Хайдеггер упомянул о деле Штаудингера, когда оправдывался перед Комиссией по чистке 15 декабря 1945 года. Но о том, что дело началось с написанного им доноса, умолчал.
Возможно, Хайдеггер не рассказал о своем доносительстве не только потому, что не хотел навлекать на себя лишние неприятности. Вероятно, то, что он тогда делал, вовсе и не представлялось ему доносительством. Он ощущал свою принадлежность к революционному движению и стремился не подпускать к делу революции оппортунистов. По его мнению, нельзя было позволять, чтобы такие люди проникали в движение и потом использовали его к своей выгоде. В глазах Хайдеггера Штаудингер был одним из тех ученых, которые готовы служить кому угодно, если только это полезно лично для них, и которые не ищут ничего, кроме «спокойного удовлетворения, приносимого безопасной деятельностью».
Однако, по иронии судьбы, в действительности важнейшие услуги национал-социалистскому режиму оказали не философы вроде Хайдеггера, а «аполитичные» представители специальных наук. Именно они придали практическую «пробивную силу» той системе, которой Хайдеггер какое-то время так искренне хотел служить – на свой революционно-фантастический лад.
Где мы пребываем, когда мыслим? Тодтнауберг в Берлине: Хайдеггеровский проект Академии доцентов. Прощание с политикой. «Я буду говорить о логике…» Хайдеггер выбирает своих героев – от Гитлера к Гёльдерлину. «Помрачение мира» и реальный национал-социализм.
Где, собственно, мы пребываем, когда мыслим?

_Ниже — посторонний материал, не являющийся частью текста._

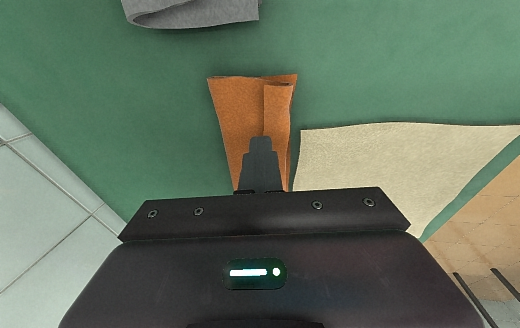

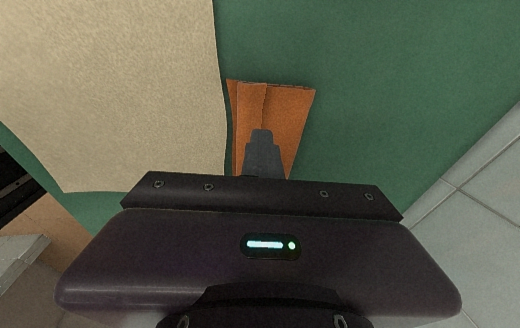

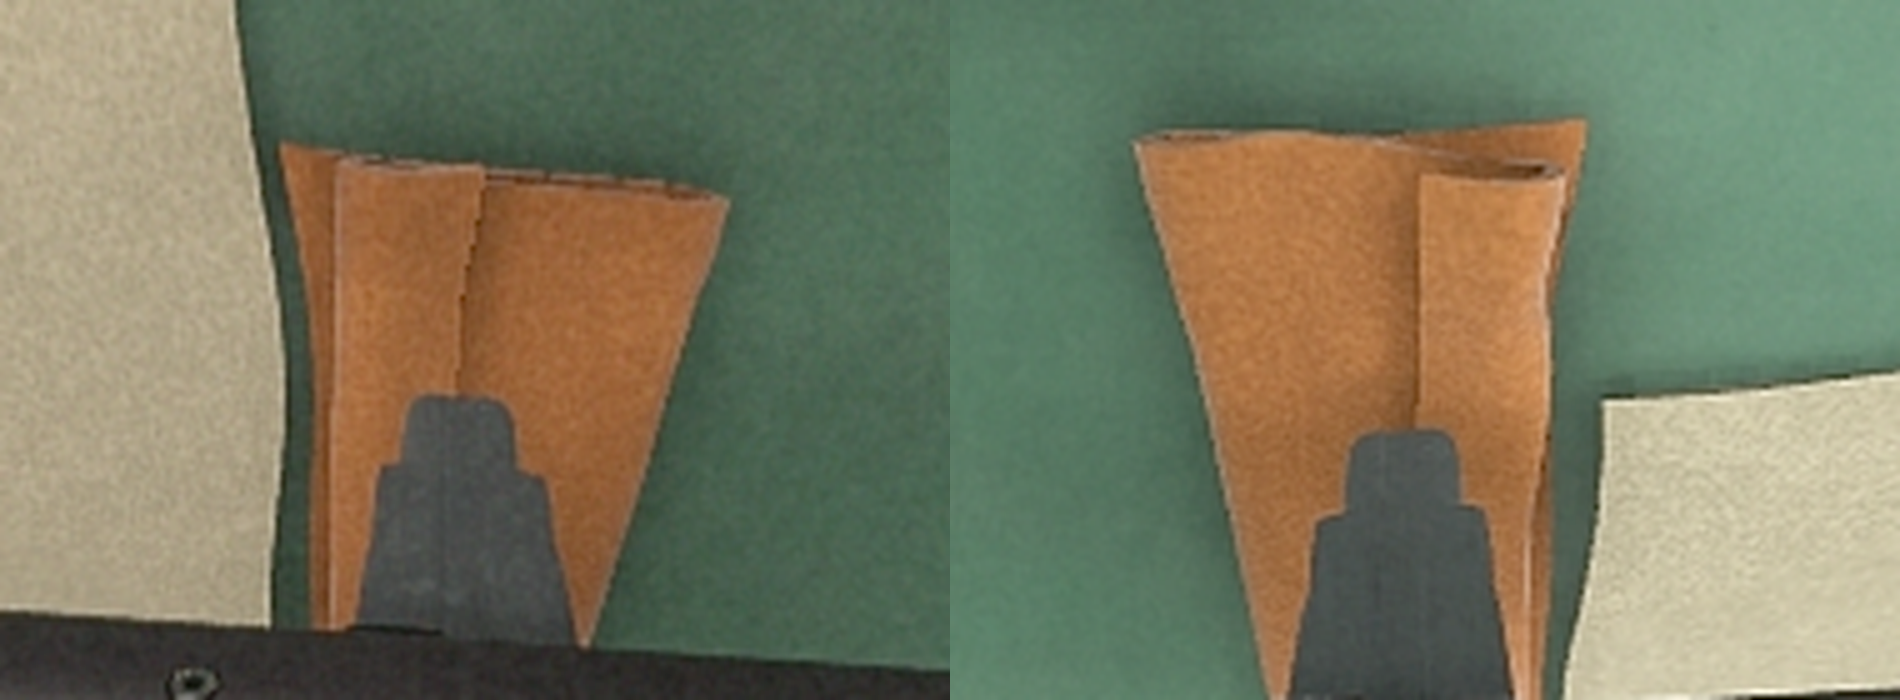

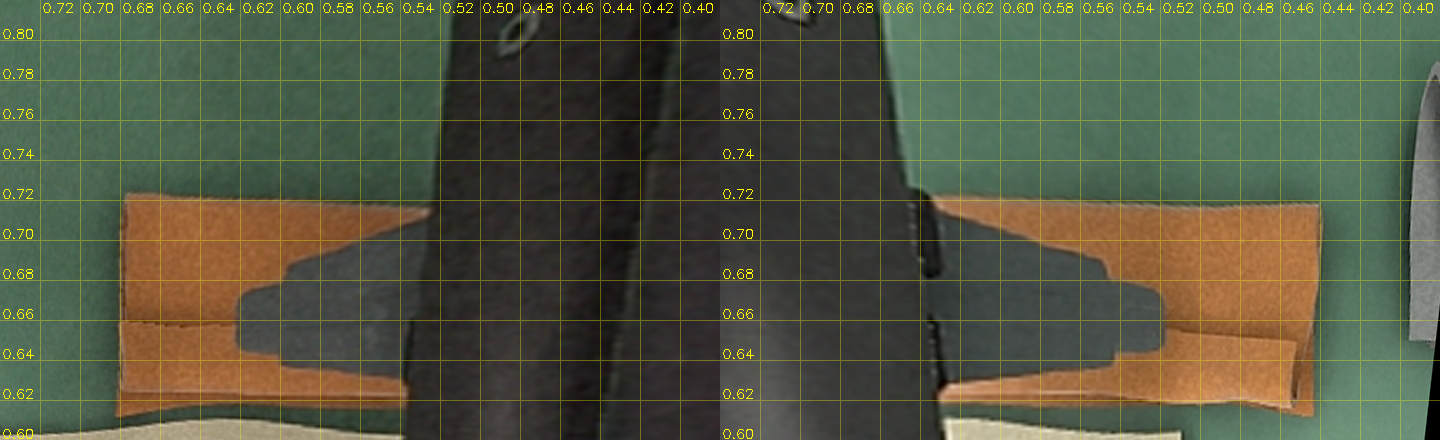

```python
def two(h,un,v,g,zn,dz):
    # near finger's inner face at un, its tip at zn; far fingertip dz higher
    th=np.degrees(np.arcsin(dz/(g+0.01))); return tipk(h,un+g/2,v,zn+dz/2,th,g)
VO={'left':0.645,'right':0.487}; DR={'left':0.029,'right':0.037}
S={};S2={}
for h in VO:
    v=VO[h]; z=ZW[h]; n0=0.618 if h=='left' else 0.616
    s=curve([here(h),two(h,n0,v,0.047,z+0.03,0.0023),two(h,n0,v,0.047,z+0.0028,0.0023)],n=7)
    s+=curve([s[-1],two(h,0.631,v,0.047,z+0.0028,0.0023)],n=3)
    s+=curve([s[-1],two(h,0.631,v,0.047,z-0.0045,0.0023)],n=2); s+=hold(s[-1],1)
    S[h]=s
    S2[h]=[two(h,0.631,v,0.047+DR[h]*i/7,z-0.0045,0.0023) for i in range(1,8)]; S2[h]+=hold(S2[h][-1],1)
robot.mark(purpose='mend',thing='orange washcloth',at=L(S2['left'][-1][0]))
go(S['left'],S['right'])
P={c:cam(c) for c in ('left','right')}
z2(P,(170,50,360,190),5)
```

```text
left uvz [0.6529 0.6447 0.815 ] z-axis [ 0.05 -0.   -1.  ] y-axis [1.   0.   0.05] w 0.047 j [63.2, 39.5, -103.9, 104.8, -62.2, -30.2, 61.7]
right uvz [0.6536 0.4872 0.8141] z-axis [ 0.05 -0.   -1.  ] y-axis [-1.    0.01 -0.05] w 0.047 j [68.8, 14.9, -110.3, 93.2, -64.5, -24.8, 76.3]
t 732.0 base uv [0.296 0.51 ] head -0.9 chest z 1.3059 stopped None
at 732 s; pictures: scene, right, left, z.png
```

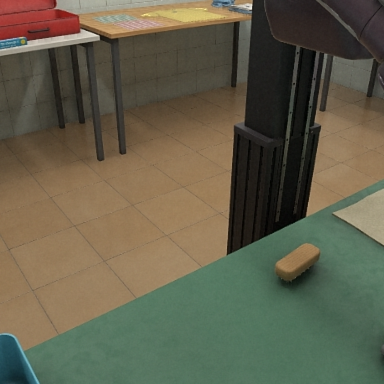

Ксенофонт[303] рассказывает замечательный анекдот о Сократе. Сократ участвовал как простой солдат в Пелопоннесской войне и храбро сражался; но однажды, во время долгого перехода, он вдруг остановился, задумавшись о чем-то, и так простоял целый день – забыв о себе, о том, в каком месте и в какой ситуации находится. Сократу пришла в голову какая-то мысль или он заметил нечто, что навело его на размышления, – и он как бы выпал из окружающей действительности. Он оказался во власти мышления, которое привело его в Нигде, – но это Нигде, как ни странно, казалось ему родным. Это Нигде мышления представляет собой значимый разрыв в ходе повседневности, влекущее «в другом месте». Судя по тому, что мы знаем о Сократе, опыт переживания этого «в другом месте» духа как раз и был предпосылкой его триумфа над страхом смерти. Сократ, захваченный мыслью, уже не подвластен насилию. Могут убить его тело, но дух его будет жить. В подобные моменты Сократ освобождался от борьбы вот-бытия. Об этом-то Сократе, который стоит, недвижный и погруженный в свои мысли, в то время как вокруг него продолжается круговорот жизни, вероятно, и думал Аристотель, когда восхвалял философию за ее способность пребывать одновременно повсюду и нигде; занятия философией не требуют «ни специального снаряжения, ни определенных мест… в какой бы точке земли человек ни посвятил себя мышлению, он доберется до истины, как если бы она находилась именно там».